Juditha de Vivaldi, la Femme triumphans au Théâtre des Champs-Élysées
Cinq divas pour cinq personnages de caractère se succèdent et se rencontrent sur la scène du Théâtre des Champs-Élysées à Paris, rappelant que cette œuvre fut composée par Vivaldi pour les jeunes filles orphelines (ses élèves) de l’Ospedale della Pieta. Cinq voix qui créent ensemble une atmosphère émouvante et riche, dont la musique de Vivaldi est messagère. La musique est définitivement Femme ce soir, elle offre aux spectateurs des sentiments d’amour, de passion, d’humilité, mais aussi de guerre, de sang et de victoire.
Juditha a la voix triomphante de la contralto Marie-Nicole Lemieux, très suave, très expressive, soulignant sa mission divine et annonçant sa victoire sur Holopherne qu'elle décapite (lire l'argument de l'oeuvre ici). Ses graves et son médium sont ainsi tranchants, en délaissant certes le côté séducteur du personnage. L'investissement vocal et scénique est cependant à son maximum, comme toujours avec cette interprète qui embrase les lignes vocales et se fait une spécialité des caractères féminins les plus forts (elle donnera ainsi la réplique à Roberto Alagna pour Samson et Dalila cet été aux Chorégies d'Orange). Sa suivante Abra est confiée à Benedetta Mazzucato, chanteuse qualifiée de contralto mais dont les aigus sont purs, agiles, soufflés et soufflants, filés et tenus pour porter une tendre incarnation dans un univers brutal (rappelant le contexte de composition de cet opus).

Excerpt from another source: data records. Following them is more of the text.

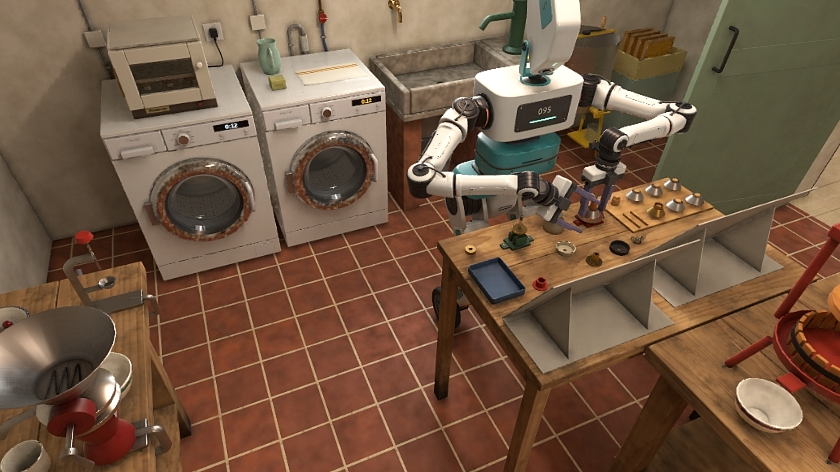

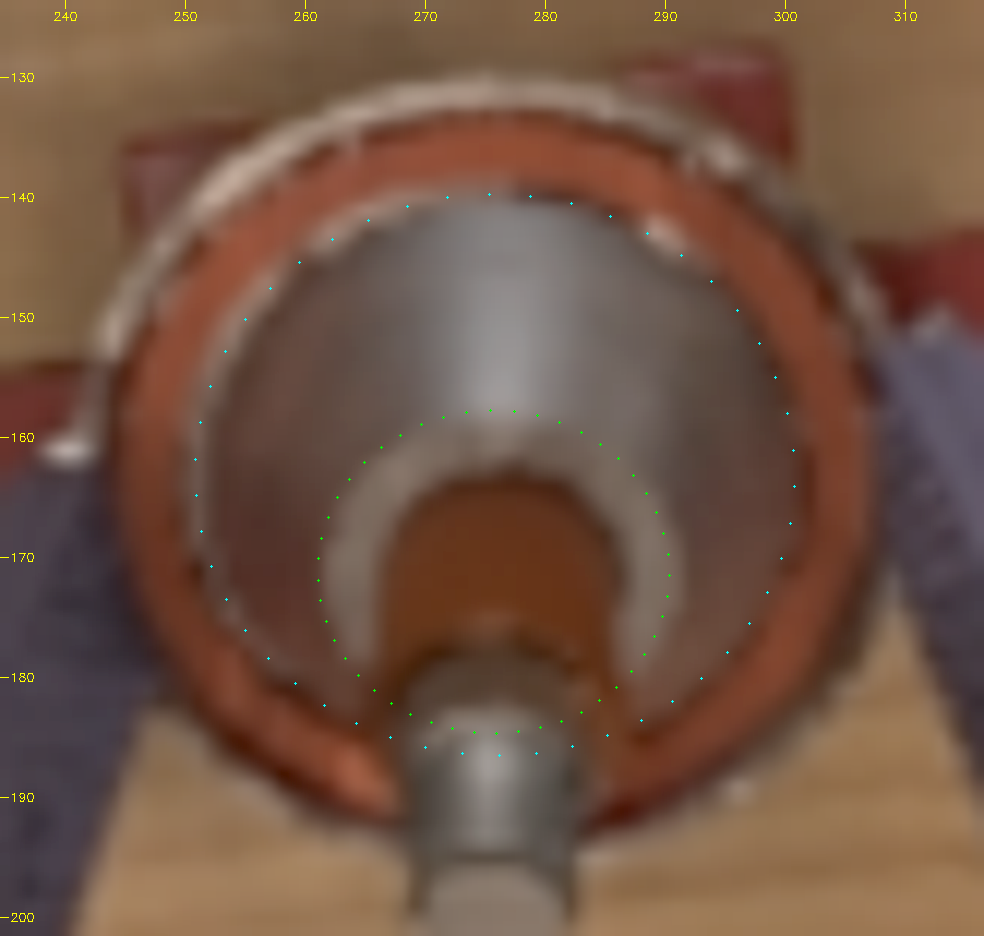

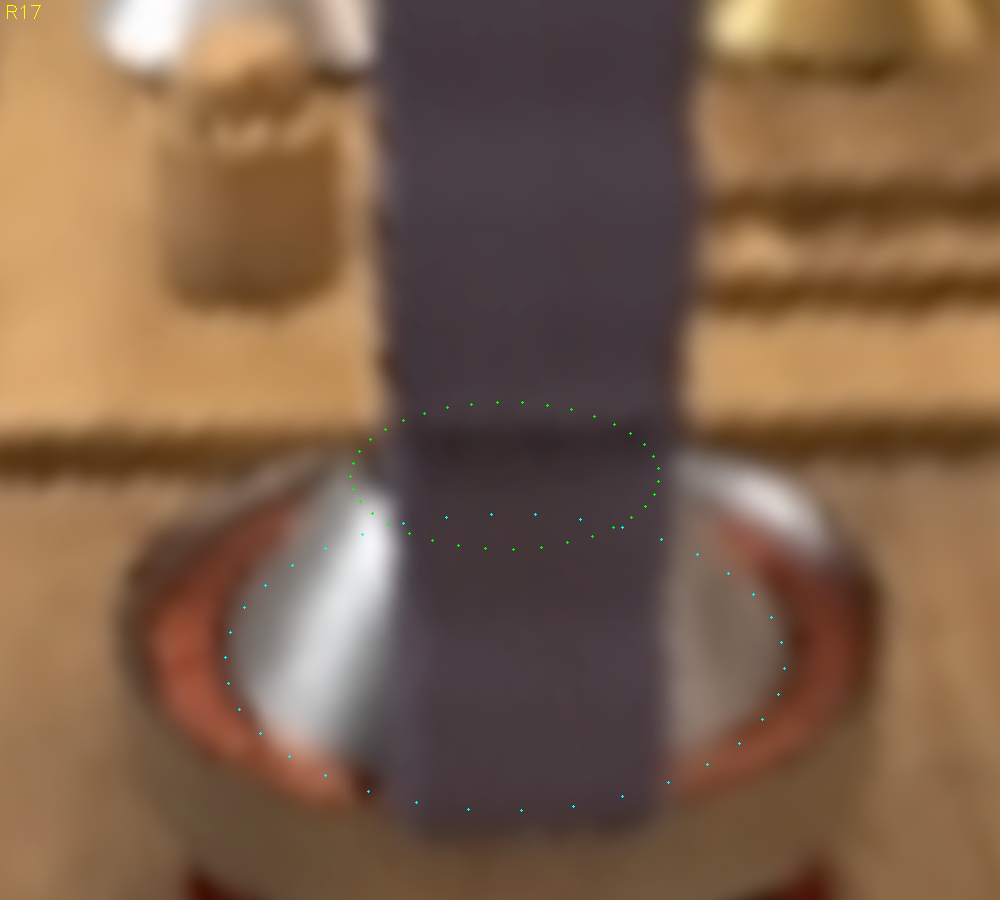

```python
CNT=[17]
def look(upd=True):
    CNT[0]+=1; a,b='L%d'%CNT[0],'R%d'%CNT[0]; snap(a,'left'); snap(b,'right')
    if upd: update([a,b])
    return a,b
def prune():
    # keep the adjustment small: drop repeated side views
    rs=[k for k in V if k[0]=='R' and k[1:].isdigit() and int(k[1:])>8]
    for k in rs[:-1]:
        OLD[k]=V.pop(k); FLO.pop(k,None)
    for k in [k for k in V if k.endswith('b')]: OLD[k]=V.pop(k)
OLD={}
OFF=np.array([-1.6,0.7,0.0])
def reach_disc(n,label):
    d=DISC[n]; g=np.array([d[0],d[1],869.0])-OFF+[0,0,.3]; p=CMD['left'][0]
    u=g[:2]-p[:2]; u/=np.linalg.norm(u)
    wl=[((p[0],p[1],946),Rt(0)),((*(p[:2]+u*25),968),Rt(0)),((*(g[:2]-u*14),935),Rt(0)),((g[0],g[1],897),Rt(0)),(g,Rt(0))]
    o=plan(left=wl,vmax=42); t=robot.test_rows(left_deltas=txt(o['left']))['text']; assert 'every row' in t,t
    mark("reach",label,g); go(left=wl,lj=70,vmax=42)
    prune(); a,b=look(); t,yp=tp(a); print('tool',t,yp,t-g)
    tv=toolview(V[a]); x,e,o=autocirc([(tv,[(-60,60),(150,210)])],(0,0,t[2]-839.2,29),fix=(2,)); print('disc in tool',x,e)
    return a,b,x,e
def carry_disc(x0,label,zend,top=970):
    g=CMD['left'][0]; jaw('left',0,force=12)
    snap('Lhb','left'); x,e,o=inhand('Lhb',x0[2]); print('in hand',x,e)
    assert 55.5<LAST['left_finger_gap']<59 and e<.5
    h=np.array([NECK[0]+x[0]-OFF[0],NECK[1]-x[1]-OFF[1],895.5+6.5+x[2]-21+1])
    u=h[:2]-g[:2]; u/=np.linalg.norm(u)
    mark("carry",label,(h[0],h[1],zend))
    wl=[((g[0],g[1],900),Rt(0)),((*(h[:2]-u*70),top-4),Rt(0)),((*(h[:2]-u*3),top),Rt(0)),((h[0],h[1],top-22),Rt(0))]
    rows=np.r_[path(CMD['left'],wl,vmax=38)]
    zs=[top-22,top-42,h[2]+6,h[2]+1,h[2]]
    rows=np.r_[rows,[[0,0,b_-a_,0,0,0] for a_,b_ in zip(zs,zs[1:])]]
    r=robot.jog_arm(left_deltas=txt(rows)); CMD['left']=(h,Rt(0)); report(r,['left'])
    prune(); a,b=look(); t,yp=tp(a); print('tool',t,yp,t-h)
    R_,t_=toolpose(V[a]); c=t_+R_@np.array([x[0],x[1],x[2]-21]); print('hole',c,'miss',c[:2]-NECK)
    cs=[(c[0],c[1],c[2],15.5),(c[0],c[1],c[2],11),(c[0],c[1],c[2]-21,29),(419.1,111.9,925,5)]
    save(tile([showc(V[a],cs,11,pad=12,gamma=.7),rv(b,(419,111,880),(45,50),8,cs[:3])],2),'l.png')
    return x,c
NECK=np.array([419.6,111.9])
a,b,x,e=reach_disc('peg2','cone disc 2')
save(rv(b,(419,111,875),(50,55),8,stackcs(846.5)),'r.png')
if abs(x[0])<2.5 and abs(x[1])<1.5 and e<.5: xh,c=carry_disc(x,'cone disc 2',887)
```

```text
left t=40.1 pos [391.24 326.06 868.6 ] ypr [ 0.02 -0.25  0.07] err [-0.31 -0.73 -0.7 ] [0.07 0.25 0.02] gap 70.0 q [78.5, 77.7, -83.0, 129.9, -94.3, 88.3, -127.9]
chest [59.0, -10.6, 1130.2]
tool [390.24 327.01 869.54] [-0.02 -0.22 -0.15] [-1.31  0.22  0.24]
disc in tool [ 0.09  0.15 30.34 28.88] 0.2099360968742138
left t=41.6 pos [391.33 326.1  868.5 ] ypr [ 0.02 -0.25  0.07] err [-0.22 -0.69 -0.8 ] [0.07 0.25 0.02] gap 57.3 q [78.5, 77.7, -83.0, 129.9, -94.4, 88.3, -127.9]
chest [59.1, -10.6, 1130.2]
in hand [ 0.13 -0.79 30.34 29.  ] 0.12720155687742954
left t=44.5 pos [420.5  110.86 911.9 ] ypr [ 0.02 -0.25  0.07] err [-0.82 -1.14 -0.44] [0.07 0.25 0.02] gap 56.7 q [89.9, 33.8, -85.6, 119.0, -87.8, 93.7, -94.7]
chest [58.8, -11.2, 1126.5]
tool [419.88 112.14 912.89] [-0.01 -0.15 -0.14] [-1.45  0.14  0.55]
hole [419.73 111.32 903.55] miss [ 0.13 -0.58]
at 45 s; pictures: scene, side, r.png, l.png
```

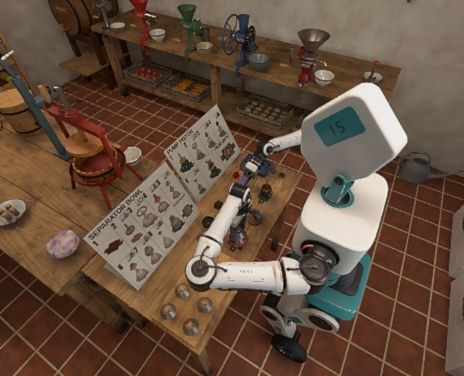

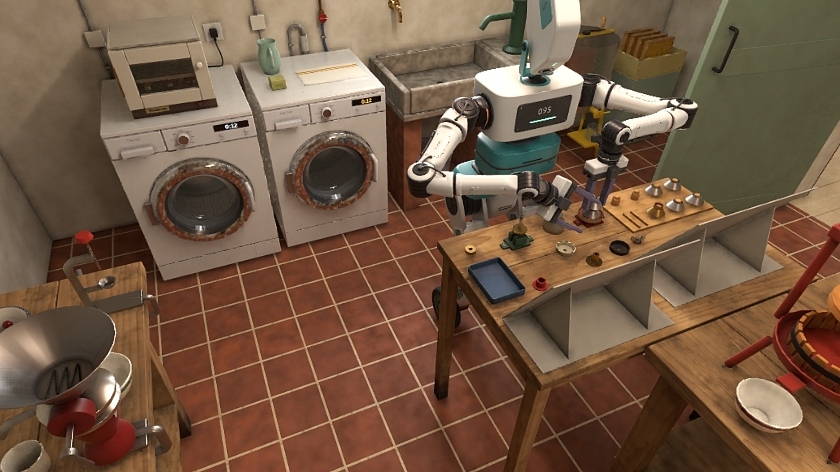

Également contralto (registre rare mais indispensable pour asseoir les harmonies dans cet ensemble de voix féminines), Sonia Prina joue et chante Holopherne comme la figure Biblique qu'il est. Ses récitatifs sont particulièrement expressifs et culminent avec maestria vers les sentiments des arie, où la voix se fait raffinée quoique sur une virtuosité spectaculaire (elle reviendra au TCE pour Alessandro de Haendel). L’ambigu Vagaus, son serviteur eunuque auquel le compositeur confie une impressionnante inspiration, est tout aussi impressionnant dans l'incarnation d'Ana Maria Labin. Décontractée, sa caractérisation vocale est colorée et agile, particulièrement soutenue dans la douceur des sentiments nobles et galants. Enfin, même le prêtre (Ozias) a ici une voix de femme, celle de Dara Savinova qui campe, avec puissance et souplesse, l’équilibre et la sagesse.
Le chœur de chambre Mélisme(s) renforce encore la puissance féminine avec une élégance plurielle de phrasés : pour chanter aussi bien des soldats assyriens, des serviteurs à la table d'Holopherne, des vierges de Béthulie, des dîneurs d'Holopherne et des vierges de Sion. L’Ensemble Matheus renforce tout le spectre des caractères et ambitus, les riches expérimentations de timbre menées par le compositeur, la virtuosité (notamment du violon, Vivaldi le concertiste oblige) le tout dans une grande conscience du mouvement rythmique. Jean-Christophe Spinosi accueille avec joie les ovations du public enthousiaste, à la gloire du génie et de la femme.